A Associação Portuguesa de Centros Comerciais (APCC) recorreu à justiça para travar o novo regime das rendas, incluído no Orçamento do Estado Suplementar, que isenta os lojistas do pagamento da componente fixa da renda até ao fim do ano, tendo apenas que pagar a parte variável, que depende das vendas.
Em comunicado enviado esta quarta-feira às redações, a APCC revela que apresentou hoje na Provedoria de Justiça uma queixa contra a referida norma, "denunciando a inconstitucionalidade do referido normativo".
A associação presidida por António Sampaio de Mattos fundamenta o apelo com pareceres jurídicos elaborados pelos constitucionalistas Jorge Miranda, Rui Medeiros e Jorge Reis Novais.
Na queixa apresentada, a APCC pede à Provedora de Justiça que "tome em consideração as preocupações manifestadas, diligenciando juntos dos órgãos estaduais competentes para correção de uma situação que se reputa injusta, pouco clara, e de duvidosa compatibilidade constitucional e, caso assim o considere adequado, possa, em qualquer caso, requerer ao Tribunal Constitucional a declaração de inconstitucionalidade da norma".
A associação alega que a norma inscrita no OE "conduz a situações de manifesta e profunda injustiça material, que suscitam dúvidas de constitucionalidade assinaláveis por violação, entre o demais, de direitos, liberdades e garantias".
A APCC considera ainda que a isenção concedida aos lojistas consiste numa "interferência direta do Estado em contratos privados, anulando ou limitando as soluções de consenso a que lojistas e centros comerciais pudessem chegar, e impõe um prejuízo sério e injustificado na esfera patrimonial dos proprietários dos centros comerciais".
É ainda apontada a "especial perplexidade" pelo facto de a norma se aplicar apenas aos centros comerciais, deixando de fora as lojas de rua, cujos senhorios estão, para a APCC, "em clara vantagem face aos proprietários dos centros comerciais".

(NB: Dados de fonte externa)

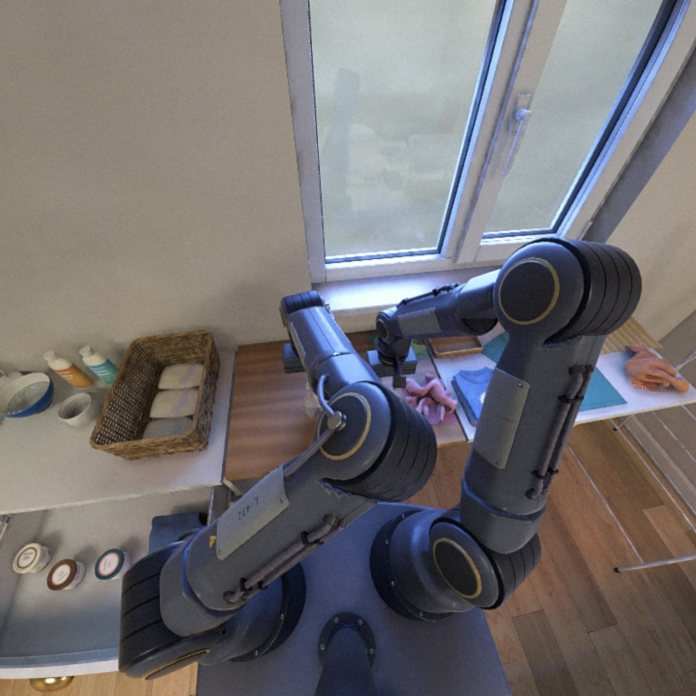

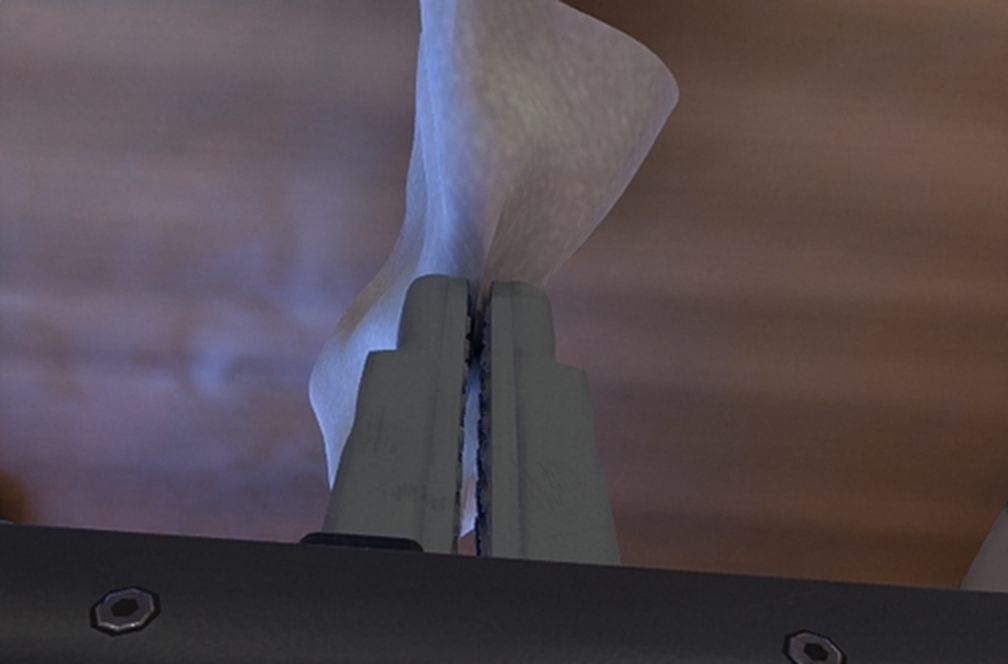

Outro dos pontos contestados pela associação prende-se com a aplicação retroativa do diploma, algo que é reivindicado pelos lojistas. A lei entrou em vigor a 25 de julho, mas os lojistas consideram que deve ser aplicada a partir do momento em que as lojas foram obrigadas a encerrar, em meados de março. A APCC rejeita.

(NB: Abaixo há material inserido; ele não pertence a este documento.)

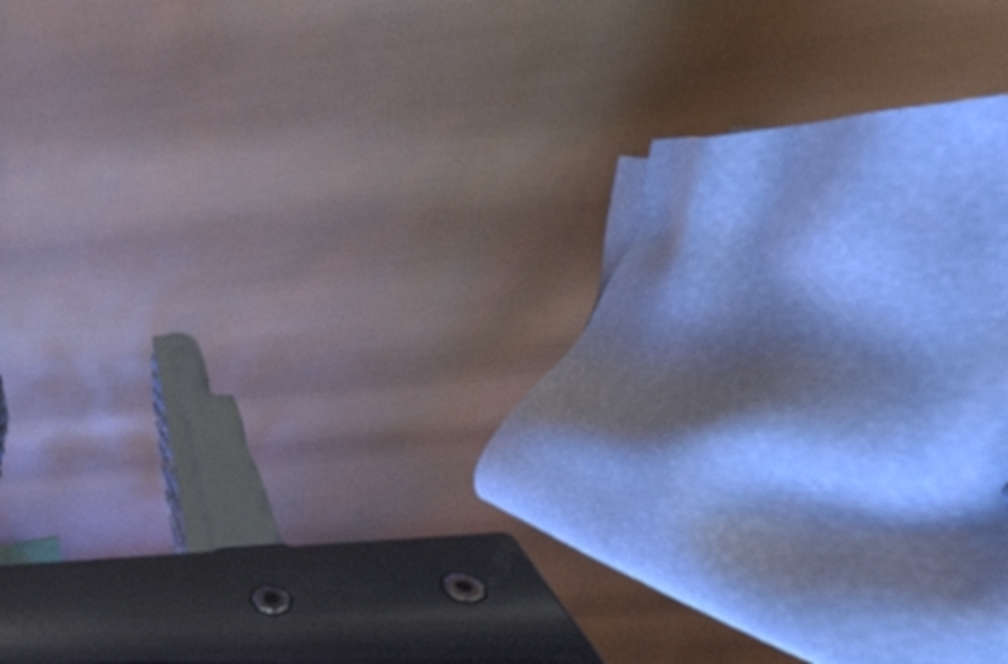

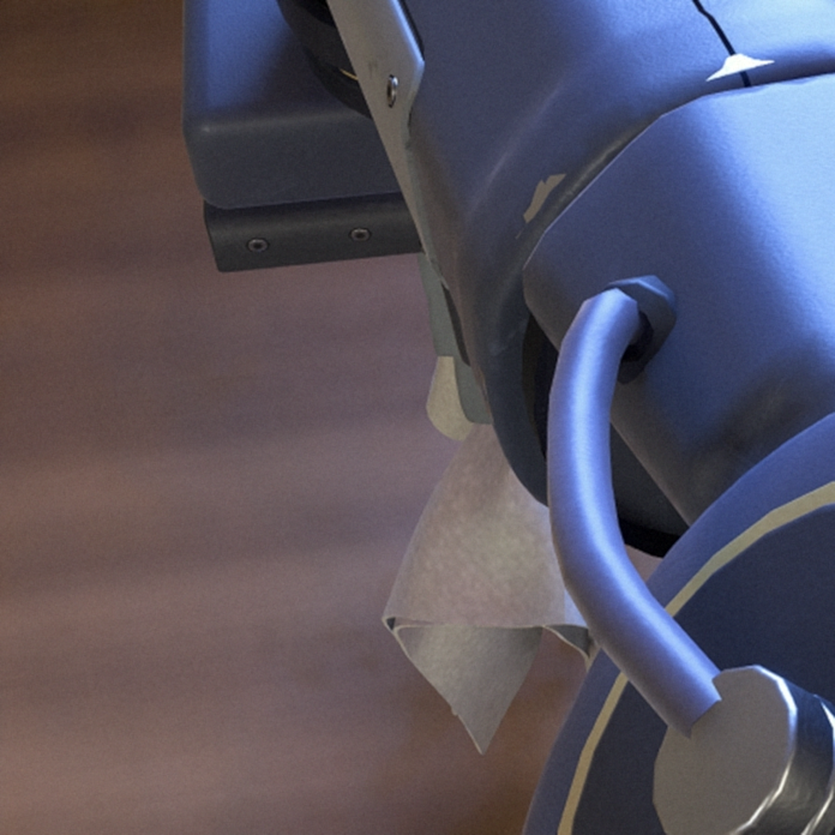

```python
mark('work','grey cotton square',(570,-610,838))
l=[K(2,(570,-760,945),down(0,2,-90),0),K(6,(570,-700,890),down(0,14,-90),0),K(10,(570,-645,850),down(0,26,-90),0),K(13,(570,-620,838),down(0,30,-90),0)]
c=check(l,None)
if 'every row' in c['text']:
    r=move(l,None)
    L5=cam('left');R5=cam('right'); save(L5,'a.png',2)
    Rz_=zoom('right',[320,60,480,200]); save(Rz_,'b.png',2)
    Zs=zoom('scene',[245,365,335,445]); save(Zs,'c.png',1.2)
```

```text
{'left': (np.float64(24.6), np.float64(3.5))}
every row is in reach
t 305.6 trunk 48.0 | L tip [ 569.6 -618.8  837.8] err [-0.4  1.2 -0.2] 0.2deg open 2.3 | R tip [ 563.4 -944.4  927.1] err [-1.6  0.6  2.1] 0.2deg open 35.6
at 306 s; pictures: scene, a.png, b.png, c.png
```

"Não há dúvidas, que a Lei entrou em vigor no dia 25 de julho de 2020, sendo manifesta e cristalina a sua aplicação não retroativa (por só abranger rendas futuras) a contratos já celebrados e em execução", refere a associação, que considera esta como "a única interpretação compatível com a proibição de retroatividade das normas restritivas de direitos, liberdades e garantias, prevista no artigo 18.º, n.º 3, da Constituição da República Portuguesa".
Tal como o Negócios noticiou, este último ponto não gera consenso entre os especialistas, que falam num "caos legislativo".
Já no início de setembro, a Associação de Marcas de Retalho e Restauração (AMRR), que representa os comerciantes, apresentou um parecer jurídico, da autoria de António Menezes Cordeiro, da Faculdade de Direito da Universidade de Lisboa, que sustenta a tese da retroatividade, uma vez que "dado o encerramento e depois o condicionamento dos espaços comerciais, a repercussão do risco implica a suspensão da ‘parte fixa’, uma vez que a contraprestação (o desfruto do negócio) se impossibilitou temporariamente".